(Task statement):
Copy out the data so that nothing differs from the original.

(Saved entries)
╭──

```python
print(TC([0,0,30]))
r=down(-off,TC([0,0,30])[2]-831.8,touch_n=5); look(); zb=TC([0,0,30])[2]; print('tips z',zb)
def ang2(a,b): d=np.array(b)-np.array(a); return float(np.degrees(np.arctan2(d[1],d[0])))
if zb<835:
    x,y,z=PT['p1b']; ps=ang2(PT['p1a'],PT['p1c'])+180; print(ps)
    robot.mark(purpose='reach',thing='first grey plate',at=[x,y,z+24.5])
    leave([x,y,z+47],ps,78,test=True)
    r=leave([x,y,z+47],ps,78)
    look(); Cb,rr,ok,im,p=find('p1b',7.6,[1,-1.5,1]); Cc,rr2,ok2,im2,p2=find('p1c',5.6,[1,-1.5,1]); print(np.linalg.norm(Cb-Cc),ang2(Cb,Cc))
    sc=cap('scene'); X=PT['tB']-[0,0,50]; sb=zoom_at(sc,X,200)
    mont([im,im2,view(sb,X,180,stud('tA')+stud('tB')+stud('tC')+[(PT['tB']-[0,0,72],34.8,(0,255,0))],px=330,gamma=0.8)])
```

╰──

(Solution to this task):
```python
print(TC([0,0,30]))
r=down(-off,TC([0,0,30])[2]-831.8,touch_n=5); look(); zb=TC([0,0,30])[2]; print('tips z',zb)
def ang2(a,b): d=np.array(b)-np.array(a); return float(np.degrees(np.arctan2(d[1],d[0])))
if zb<835:
    x,y,z=PT['p1b']; ps=ang2(PT['p1a'],PT['p1c'])+180; print(ps)
    robot.mark(purpose='reach',thing='first grey plate',at=[x,y,z+24.5])
    leave([x,y,z+47],ps,78,test=True)
    r=leave([x,y,z+47],ps,78)
    look(); Cb,rr,ok,im,p=find('p1b',7.6,[1,-1.5,1]); Cc,rr2,ok2,im2,p2=find('p1c',5.6,[1,-1.5,1]); print(np.linalg.norm(Cb-Cc),ang2(Cb,Cc))
    sc=cap('scene'); X=PT['tB']-[0,0,50]; sb=zoom_at(sc,X,200)
    mont([im,im2,view(sb,X,180,stud('tA')+stud('tB')+stud('tC')+[(PT['tB']-[0,0,72],34.8,(0,255,0))],px=330,gamma=0.8)])
```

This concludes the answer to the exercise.